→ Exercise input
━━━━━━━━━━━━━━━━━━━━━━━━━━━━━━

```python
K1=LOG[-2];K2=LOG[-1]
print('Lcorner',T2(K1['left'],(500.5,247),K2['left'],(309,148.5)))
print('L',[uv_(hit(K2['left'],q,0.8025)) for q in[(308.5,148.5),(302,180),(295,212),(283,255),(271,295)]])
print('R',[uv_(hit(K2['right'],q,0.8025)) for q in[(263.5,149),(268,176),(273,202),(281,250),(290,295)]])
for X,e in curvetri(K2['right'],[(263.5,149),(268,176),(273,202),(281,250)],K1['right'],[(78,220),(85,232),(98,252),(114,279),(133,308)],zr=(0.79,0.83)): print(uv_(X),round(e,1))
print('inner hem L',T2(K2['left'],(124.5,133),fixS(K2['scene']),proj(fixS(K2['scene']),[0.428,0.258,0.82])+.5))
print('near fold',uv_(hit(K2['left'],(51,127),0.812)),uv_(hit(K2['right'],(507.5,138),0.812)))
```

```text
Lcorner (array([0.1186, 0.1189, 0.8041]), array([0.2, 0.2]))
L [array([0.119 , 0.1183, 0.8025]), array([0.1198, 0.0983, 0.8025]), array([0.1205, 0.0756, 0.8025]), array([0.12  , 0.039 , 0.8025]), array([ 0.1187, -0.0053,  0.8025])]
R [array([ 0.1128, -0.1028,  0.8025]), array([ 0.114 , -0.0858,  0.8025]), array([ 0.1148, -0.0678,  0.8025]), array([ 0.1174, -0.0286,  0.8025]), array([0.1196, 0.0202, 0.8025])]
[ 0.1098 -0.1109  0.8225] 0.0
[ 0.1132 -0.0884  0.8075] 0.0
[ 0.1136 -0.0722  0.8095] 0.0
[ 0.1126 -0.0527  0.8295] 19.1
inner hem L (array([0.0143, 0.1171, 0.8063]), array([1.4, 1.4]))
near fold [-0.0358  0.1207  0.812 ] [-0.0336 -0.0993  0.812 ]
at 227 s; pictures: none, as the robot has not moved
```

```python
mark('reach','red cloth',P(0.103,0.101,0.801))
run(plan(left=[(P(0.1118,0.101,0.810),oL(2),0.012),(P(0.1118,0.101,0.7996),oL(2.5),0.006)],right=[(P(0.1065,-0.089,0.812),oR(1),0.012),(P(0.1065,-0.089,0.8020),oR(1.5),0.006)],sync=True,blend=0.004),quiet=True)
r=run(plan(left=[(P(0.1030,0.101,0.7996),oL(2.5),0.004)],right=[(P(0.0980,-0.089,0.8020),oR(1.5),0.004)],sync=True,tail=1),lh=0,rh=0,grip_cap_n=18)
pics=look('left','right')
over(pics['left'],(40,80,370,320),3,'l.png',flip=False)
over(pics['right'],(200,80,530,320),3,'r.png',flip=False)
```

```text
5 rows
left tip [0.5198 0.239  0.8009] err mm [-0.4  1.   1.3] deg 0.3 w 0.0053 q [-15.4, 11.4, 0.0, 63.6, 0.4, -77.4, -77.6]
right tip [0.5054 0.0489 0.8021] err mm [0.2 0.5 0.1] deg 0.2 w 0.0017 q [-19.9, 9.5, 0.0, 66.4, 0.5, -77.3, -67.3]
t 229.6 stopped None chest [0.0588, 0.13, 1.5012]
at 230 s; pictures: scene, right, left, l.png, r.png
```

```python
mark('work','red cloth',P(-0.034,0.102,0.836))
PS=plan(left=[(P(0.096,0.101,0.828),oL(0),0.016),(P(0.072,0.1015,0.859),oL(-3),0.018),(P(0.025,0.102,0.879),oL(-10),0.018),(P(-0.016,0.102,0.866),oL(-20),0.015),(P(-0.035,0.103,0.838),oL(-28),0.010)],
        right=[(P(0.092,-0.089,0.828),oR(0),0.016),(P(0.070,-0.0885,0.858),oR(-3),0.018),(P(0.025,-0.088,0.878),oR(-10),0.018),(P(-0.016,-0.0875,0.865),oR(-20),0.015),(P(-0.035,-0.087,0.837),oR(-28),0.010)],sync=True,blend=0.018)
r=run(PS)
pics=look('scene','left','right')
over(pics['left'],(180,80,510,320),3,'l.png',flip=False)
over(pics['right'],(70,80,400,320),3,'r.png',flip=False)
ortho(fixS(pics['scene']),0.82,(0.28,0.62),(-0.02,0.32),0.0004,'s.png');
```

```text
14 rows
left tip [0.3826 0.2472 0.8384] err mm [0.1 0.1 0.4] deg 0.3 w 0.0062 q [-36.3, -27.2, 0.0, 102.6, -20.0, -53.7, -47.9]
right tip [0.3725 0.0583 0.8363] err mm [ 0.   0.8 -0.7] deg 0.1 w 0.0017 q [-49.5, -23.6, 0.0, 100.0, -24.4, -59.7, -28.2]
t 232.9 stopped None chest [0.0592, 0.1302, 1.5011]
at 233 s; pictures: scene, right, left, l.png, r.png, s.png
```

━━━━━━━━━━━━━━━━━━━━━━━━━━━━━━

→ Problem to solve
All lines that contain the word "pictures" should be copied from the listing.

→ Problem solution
at 227 s; pictures: none, as the robot has not moved
at 230 s; pictures: scene, right, left, l.png, r.png
at 233 s; pictures: scene, right, left, l.png, r.png, s.png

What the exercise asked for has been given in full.